Commanders and leaders
- Yan Xishan Yang Aiyuan Fu Zuoyi Lin Biao Zhu De: Itagaki Seishiro

Units involved
- National Revolutionary Army Eighth Route Army; National Revolutionary Army Air Force: Imperial Japanese Army

Strength
- Nationalist troops: 158,307 troops. Communists troops: 6,000 troops of the 115th Division: 5th Division (15,000 troops) of the Imperial Japanese Army and the 2nd and 9th Independent Mixed Brigades of the Kwantung Army Pingxingguan ambush: certain supply troops and the 3rd Battalion of the 21st Regiment of the 5th Division;

Casualties and losses
- Nationalist troops: 39,402 casualties 115th division in the Pingxingguan ambush: ~400 casualties: Chinese claim: Chinese Nationalists claim: 2,952 casualties Chinese Communists claims: Initial Chinese report: 1,000 casualties Postwar Chinese study: 400–500 casualties Japanese records: 527 killed, 961 wounded, 18 missing In the Pingxingguan ambush: 165 killed, 75 wounded;

= Battle of Pingxingguan =

1937 battle of the Second Sino-Japanese War

The Battle of Pingxingguan (平型关战役 (平型關戰役)) was the initial significant confrontation in northwestern Shanxi after the commencement of the full-scale Second Sino-Japanese War at the Pingxing Pass. The conflict commenced in late September and endured for almost ten days. Initially, Chinese soldiers effectively ambushed and repelled Japanese troops in the Pingxingguan region. Subsequently, the Japanese force breached Ruyuekou (茹越口) and seized the county seat of Fanshi. This battle also saw cooperation between Nationalist and Communist troops. The Pingxingguan Ambush, commonly called the Great Victory of Pingxingguan, was a part of this battle fought on 25 September 1937, at the beginning of the Second Sino-Japanese War, between the Eighth Route Army of the Chinese Communist Party and the Imperial Japanese Army.

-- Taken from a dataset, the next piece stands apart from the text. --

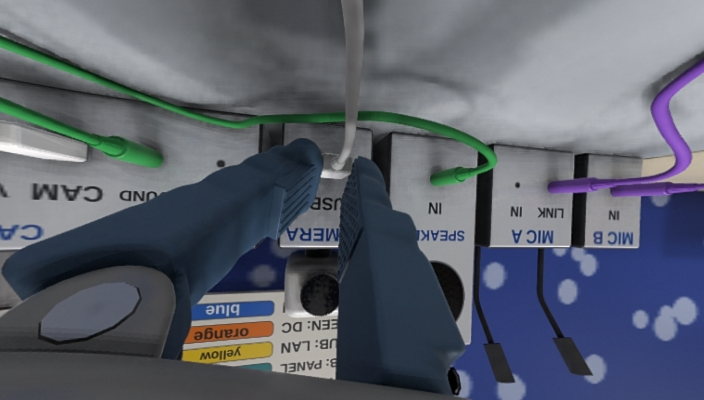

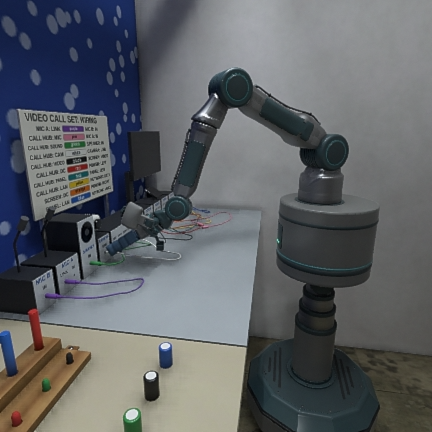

Yan Xishan, commander of the Second War Zone, dismissed a counterattack plan suggested by Chinese general Fu Zuoyi without adequate assessment, despite the circumstances. He subsequently commanded a complete withdrawal of Chinese defense forces. This decision resulted in a total retreat to the Xinkou line, culminating in the forfeiture of vital positions such as Yanmen Pass and Pingxingguan to Japanese control.

== Background ==
After the capture of Beiping (present Beijing) at the end of July 1937, Japanese forces advanced along the Beijing–Baotou railway to Inner Mongolia. Having anticipated the move, Chiang Kai-shek had appointed the Shanxi warlord Yan Xishan as Pacification Director of Taiyuan. Theoretically, Yan had authority over all the Chinese military forces in his theatre of operations, including Lin Biao's 115th Division of the Communist 8th Route Army, Liu Ruming's ex-Kuomintang troops and various Central Army contingents responsible to Chiang Kai-shek. In reality these forces operated independently from Yan's provincial army.

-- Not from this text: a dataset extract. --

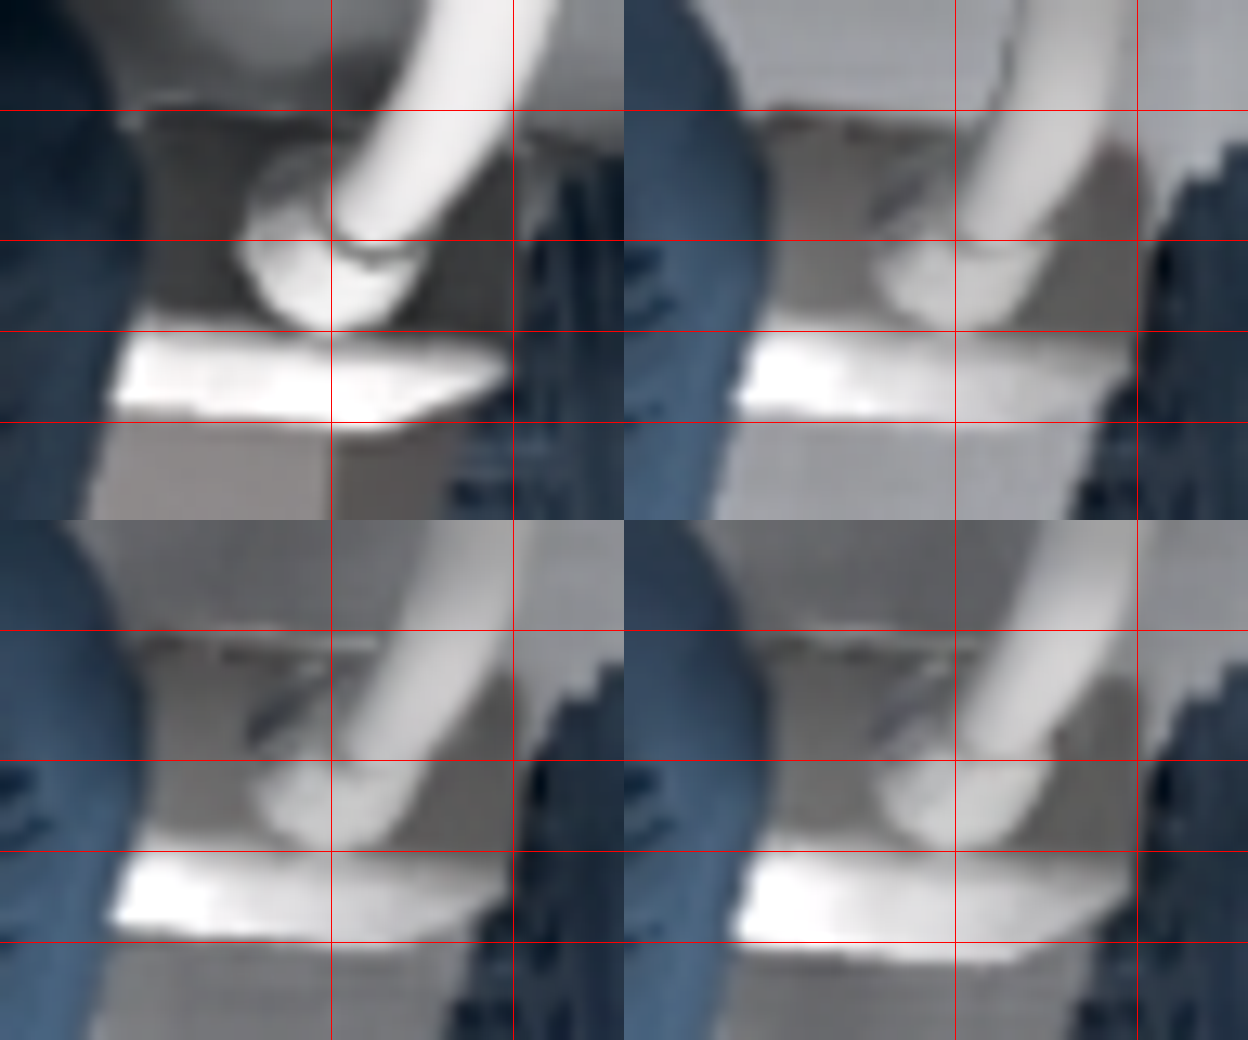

Japanese forces, mainly the 5th Division and 11th Independent Mixed Brigade, moved out from Beiping and advanced on Huailai County in Chahar. A Japanese column advanced quickly into Shanxi, making use of the railway which the Chinese did not attempt to destroy. On September 10, the Japanese 5th division captured Yu County and the 16th brigade captured Yangquan. The Chinese abandoned Datong on 13 September. On the same day, the 16th brigade attacked the 84th division at Huoshaoling (火燒嶺) while the 5th division also attacked the 21st division, 73rd division, and 3rd independent brigade, fighting fiercely all day long. Lü Chaoran (吕超然), the commander of the 423rd regiment, was killed in action. On September 14, the 5th division occupied Guangling County. On the 15th, the division attacked the 424th regiment of the 73rd division at the Songshushan (松樹山) position, capturing it by morning. Divisional commander Liu Fengbin (刘奉滨) personally led four infantry companies to recapture the position. Liu Fengbin was badly wounded during the fierce fighting and more than half of the troops were killed or wounded. The Chinese army fell back to a line from Yanmen Pass on the Great Wall east to the mountain pass of Pingxingguan.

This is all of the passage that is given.